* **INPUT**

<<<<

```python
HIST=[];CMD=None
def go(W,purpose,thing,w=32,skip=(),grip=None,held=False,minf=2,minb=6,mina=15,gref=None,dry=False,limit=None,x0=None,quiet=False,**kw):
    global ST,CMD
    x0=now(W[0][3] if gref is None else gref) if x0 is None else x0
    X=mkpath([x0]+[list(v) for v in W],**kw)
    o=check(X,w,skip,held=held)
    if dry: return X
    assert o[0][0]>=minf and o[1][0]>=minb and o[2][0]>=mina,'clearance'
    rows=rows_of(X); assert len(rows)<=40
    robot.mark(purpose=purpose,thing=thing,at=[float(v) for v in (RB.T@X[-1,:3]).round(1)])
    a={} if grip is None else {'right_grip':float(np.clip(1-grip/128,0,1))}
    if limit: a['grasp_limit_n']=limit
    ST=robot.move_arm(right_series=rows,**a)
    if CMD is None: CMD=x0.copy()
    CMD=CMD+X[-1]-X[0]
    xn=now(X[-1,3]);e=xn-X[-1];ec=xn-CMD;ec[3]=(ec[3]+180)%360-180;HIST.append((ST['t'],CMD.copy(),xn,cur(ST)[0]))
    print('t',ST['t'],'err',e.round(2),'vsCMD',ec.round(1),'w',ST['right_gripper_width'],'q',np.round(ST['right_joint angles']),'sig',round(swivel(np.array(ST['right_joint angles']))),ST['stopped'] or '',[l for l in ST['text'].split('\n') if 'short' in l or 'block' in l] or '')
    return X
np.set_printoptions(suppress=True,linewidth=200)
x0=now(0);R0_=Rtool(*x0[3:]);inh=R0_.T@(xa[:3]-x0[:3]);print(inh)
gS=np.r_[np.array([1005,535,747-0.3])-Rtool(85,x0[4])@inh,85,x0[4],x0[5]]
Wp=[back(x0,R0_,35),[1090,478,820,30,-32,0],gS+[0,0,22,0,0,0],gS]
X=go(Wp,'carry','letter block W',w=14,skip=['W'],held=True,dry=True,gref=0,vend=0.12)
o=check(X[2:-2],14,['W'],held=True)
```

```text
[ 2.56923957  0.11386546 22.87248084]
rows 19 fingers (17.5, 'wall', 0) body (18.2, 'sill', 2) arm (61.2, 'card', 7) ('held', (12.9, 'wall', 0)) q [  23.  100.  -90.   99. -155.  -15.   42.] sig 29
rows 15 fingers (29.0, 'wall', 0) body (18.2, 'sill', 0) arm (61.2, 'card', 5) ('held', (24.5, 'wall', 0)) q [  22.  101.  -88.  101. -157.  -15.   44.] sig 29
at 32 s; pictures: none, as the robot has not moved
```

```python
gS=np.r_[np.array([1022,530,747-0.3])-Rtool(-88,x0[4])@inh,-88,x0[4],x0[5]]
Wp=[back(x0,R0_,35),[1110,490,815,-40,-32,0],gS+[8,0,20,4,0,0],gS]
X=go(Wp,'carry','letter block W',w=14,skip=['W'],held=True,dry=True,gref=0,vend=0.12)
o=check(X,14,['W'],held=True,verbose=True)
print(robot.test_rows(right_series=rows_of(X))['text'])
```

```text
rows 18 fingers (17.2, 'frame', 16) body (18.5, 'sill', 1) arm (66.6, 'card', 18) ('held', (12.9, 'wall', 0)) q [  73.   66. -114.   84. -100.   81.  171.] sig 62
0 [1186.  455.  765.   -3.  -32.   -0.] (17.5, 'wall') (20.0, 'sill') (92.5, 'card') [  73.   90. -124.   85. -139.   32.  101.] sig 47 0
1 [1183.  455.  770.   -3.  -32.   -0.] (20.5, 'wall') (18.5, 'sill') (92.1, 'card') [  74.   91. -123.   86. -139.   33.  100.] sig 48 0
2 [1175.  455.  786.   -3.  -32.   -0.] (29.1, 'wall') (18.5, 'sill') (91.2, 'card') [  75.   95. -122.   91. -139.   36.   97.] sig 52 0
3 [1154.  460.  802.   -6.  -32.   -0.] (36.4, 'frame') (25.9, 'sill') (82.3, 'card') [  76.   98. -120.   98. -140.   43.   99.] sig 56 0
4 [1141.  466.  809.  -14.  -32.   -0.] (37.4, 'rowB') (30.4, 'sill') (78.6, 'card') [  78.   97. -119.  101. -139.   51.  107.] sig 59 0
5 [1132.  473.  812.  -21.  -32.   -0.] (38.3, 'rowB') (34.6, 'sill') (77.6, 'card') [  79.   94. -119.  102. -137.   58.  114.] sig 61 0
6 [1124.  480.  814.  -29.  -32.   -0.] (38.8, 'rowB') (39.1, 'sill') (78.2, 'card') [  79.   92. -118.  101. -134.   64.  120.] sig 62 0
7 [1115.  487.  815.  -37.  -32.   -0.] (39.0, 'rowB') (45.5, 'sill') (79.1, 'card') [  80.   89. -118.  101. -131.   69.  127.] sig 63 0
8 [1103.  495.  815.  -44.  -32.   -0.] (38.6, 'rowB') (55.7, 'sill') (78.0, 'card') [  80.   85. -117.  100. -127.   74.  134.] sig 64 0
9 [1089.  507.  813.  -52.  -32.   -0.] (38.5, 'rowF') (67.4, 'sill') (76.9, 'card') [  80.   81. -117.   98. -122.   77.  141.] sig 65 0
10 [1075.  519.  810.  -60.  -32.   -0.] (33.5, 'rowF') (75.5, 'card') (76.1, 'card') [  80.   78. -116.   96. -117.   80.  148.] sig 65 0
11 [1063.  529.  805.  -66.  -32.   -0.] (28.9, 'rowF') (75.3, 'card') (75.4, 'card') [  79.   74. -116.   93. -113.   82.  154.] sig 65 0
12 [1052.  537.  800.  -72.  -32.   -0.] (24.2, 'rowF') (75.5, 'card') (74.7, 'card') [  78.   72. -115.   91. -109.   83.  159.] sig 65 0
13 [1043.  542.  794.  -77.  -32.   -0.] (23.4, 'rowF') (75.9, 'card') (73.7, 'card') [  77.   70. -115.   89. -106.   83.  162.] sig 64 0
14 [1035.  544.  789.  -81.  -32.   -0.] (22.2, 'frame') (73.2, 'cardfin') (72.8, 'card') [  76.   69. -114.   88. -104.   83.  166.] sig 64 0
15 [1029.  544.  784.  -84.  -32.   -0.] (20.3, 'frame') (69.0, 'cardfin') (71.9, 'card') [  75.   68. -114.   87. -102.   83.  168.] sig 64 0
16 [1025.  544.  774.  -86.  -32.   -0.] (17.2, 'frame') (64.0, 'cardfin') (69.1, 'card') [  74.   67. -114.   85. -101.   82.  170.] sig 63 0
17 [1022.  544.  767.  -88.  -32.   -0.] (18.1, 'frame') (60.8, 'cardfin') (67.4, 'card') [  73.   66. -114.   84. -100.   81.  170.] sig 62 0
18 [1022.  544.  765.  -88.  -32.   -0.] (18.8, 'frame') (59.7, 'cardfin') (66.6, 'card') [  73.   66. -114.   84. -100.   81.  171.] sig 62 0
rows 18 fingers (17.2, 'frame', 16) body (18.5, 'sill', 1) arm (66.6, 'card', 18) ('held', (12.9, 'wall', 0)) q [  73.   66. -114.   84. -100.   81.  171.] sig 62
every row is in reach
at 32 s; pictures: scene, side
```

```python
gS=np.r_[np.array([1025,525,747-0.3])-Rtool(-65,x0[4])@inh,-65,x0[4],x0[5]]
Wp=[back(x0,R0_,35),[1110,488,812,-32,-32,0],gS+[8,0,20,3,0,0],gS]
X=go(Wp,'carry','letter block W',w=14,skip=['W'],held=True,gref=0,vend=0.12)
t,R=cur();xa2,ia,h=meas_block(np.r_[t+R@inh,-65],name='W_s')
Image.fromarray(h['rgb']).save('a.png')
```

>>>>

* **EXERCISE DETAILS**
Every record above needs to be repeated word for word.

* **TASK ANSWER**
```python
HIST=[];CMD=None
def go(W,purpose,thing,w=32,skip=(),grip=None,held=False,minf=2,minb=6,mina=15,gref=None,dry=False,limit=None,x0=None,quiet=False,**kw):
    global ST,CMD
    x0=now(W[0][3] if gref is None else gref) if x0 is None else x0
    X=mkpath([x0]+[list(v) for v in W],**kw)
    o=check(X,w,skip,held=held)
    if dry: return X
    assert o[0][0]>=minf and o[1][0]>=minb and o[2][0]>=mina,'clearance'
    rows=rows_of(X); assert len(rows)<=40
    robot.mark(purpose=purpose,thing=thing,at=[float(v) for v in (RB.T@X[-1,:3]).round(1)])
    a={} if grip is None else {'right_grip':float(np.clip(1-grip/128,0,1))}
    if limit: a['grasp_limit_n']=limit
    ST=robot.move_arm(right_series=rows,**a)
    if CMD is None: CMD=x0.copy()
    CMD=CMD+X[-1]-X[0]
    xn=now(X[-1,3]);e=xn-X[-1];ec=xn-CMD;ec[3]=(ec[3]+180)%360-180;HIST.append((ST['t'],CMD.copy(),xn,cur(ST)[0]))
    print('t',ST['t'],'err',e.round(2),'vsCMD',ec.round(1),'w',ST['right_gripper_width'],'q',np.round(ST['right_joint angles']),'sig',round(swivel(np.array(ST['right_joint angles']))),ST['stopped'] or '',[l for l in ST['text'].split('\n') if 'short' in l or 'block' in l] or '')
    return X
np.set_printoptions(suppress=True,linewidth=200)
x0=now(0);R0_=Rtool(*x0[3:]);inh=R0_.T@(xa[:3]-x0[:3]);print(inh)
gS=np.r_[np.array([1005,535,747-0.3])-Rtool(85,x0[4])@inh,85,x0[4],x0[5]]
Wp=[back(x0,R0_,35),[1090,478,820,30,-32,0],gS+[0,0,22,0,0,0],gS]
X=go(Wp,'carry','letter block W',w=14,skip=['W'],held=True,dry=True,gref=0,vend=0.12)
o=check(X[2:-2],14,['W'],held=True)
```

```text
[ 2.56923957  0.11386546 22.87248084]
rows 19 fingers (17.5, 'wall', 0) body (18.2, 'sill', 2) arm (61.2, 'card', 7) ('held', (12.9, 'wall', 0)) q [  23.  100.  -90.   99. -155.  -15.   42.] sig 29
rows 15 fingers (29.0, 'wall', 0) body (18.2, 'sill', 0) arm (61.2, 'card', 5) ('held', (24.5, 'wall', 0)) q [  22.  101.  -88.  101. -157.  -15.   44.] sig 29
at 32 s; pictures: none, as the robot has not moved
```

```python
gS=np.r_[np.array([1022,530,747-0.3])-Rtool(-88,x0[4])@inh,-88,x0[4],x0[5]]
Wp=[back(x0,R0_,35),[1110,490,815,-40,-32,0],gS+[8,0,20,4,0,0],gS]
X=go(Wp,'carry','letter block W',w=14,skip=['W'],held=True,dry=True,gref=0,vend=0.12)
o=check(X,14,['W'],held=True,verbose=True)
print(robot.test_rows(right_series=rows_of(X))['text'])
```

```text
rows 18 fingers (17.2, 'frame', 16) body (18.5, 'sill', 1) arm (66.6, 'card', 18) ('held', (12.9, 'wall', 0)) q [  73.   66. -114.   84. -100.   81.  171.] sig 62
0 [1186.  455.  765.   -3.  -32.   -0.] (17.5, 'wall') (20.0, 'sill') (92.5, 'card') [  73.   90. -124.   85. -139.   32.  101.] sig 47 0
1 [1183.  455.  770.   -3.  -32.   -0.] (20.5, 'wall') (18.5, 'sill') (92.1, 'card') [  74.   91. -123.   86. -139.   33.  100.] sig 48 0
2 [1175.  455.  786.   -3.  -32.   -0.] (29.1, 'wall') (18.5, 'sill') (91.2, 'card') [  75.   95. -122.   91. -139.   36.   97.] sig 52 0
3 [1154.  460.  802.   -6.  -32.   -0.] (36.4, 'frame') (25.9, 'sill') (82.3, 'card') [  76.   98. -120.   98. -140.   43.   99.] sig 56 0
4 [1141.  466.  809.  -14.  -32.   -0.] (37.4, 'rowB') (30.4, 'sill') (78.6, 'card') [  78.   97. -119.  101. -139.   51.  107.] sig 59 0
5 [1132.  473.  812.  -21.  -32.   -0.] (38.3, 'rowB') (34.6, 'sill') (77.6, 'card') [  79.   94. -119.  102. -137.   58.  114.] sig 61 0
6 [1124.  480.  814.  -29.  -32.   -0.] (38.8, 'rowB') (39.1, 'sill') (78.2, 'card') [  79.   92. -118.  101. -134.   64.  120.] sig 62 0
7 [1115.  487.  815.  -37.  -32.   -0.] (39.0, 'rowB') (45.5, 'sill') (79.1, 'card') [  80.   89. -118.  101. -131.   69.  127.] sig 63 0
8 [1103.  495.  815.  -44.  -32.   -0.] (38.6, 'rowB') (55.7, 'sill') (78.0, 'card') [  80.   85. -117.  100. -127.   74.  134.] sig 64 0
9 [1089.  507.  813.  -52.  -32.   -0.] (38.5, 'rowF') (67.4, 'sill') (76.9, 'card') [  80.   81. -117.   98. -122.   77.  141.] sig 65 0
10 [1075.  519.  810.  -60.  -32.   -0.] (33.5, 'rowF') (75.5, 'card') (76.1, 'card') [  80.   78. -116.   96. -117.   80.  148.] sig 65 0
11 [1063.  529.  805.  -66.  -32.   -0.] (28.9, 'rowF') (75.3, 'card') (75.4, 'card') [  79.   74. -116.   93. -113.   82.  154.] sig 65 0
12 [1052.  537.  800.  -72.  -32.   -0.] (24.2, 'rowF') (75.5, 'card') (74.7, 'card') [  78.   72. -115.   91. -109.   83.  159.] sig 65 0
13 [1043.  542.  794.  -77.  -32.   -0.] (23.4, 'rowF') (75.9, 'card') (73.7, 'card') [  77.   70. -115.   89. -106.   83.  162.] sig 64 0
14 [1035.  544.  789.  -81.  -32.   -0.] (22.2, 'frame') (73.2, 'cardfin') (72.8, 'card') [  76.   69. -114.   88. -104.   83.  166.] sig 64 0
15 [1029.  544.  784.  -84.  -32.   -0.] (20.3, 'frame') (69.0, 'cardfin') (71.9, 'card') [  75.   68. -114.   87. -102.   83.  168.] sig 64 0
16 [1025.  544.  774.  -86.  -32.   -0.] (17.2, 'frame') (64.0, 'cardfin') (69.1, 'card') [  74.   67. -114.   85. -101.   82.  170.] sig 63 0
17 [1022.  544.  767.  -88.  -32.   -0.] (18.1, 'frame') (60.8, 'cardfin') (67.4, 'card') [  73.   66. -114.   84. -100.   81.  170.] sig 62 0
18 [1022.  544.  765.  -88.  -32.   -0.] (18.8, 'frame') (59.7, 'cardfin') (66.6, 'card') [  73.   66. -114.   84. -100.   81.  171.] sig 62 0
rows 18 fingers (17.2, 'frame', 16) body (18.5, 'sill', 1) arm (66.6, 'card', 18) ('held', (12.9, 'wall', 0)) q [  73.   66. -114.   84. -100.   81.  171.] sig 62
every row is in reach
at 32 s; pictures: scene, side
```

```python
gS=np.r_[np.array([1025,525,747-0.3])-Rtool(-65,x0[4])@inh,-65,x0[4],x0[5]]
Wp=[back(x0,R0_,35),[1110,488,812,-32,-32,0],gS+[8,0,20,3,0,0],gS]
X=go(Wp,'carry','letter block W',w=14,skip=['W'],held=True,gref=0,vend=0.12)
t,R=cur();xa2,ia,h=meas_block(np.r_[t+R@inh,-65],name='W_s')
Image.fromarray(h['rgb']).save('a.png')
```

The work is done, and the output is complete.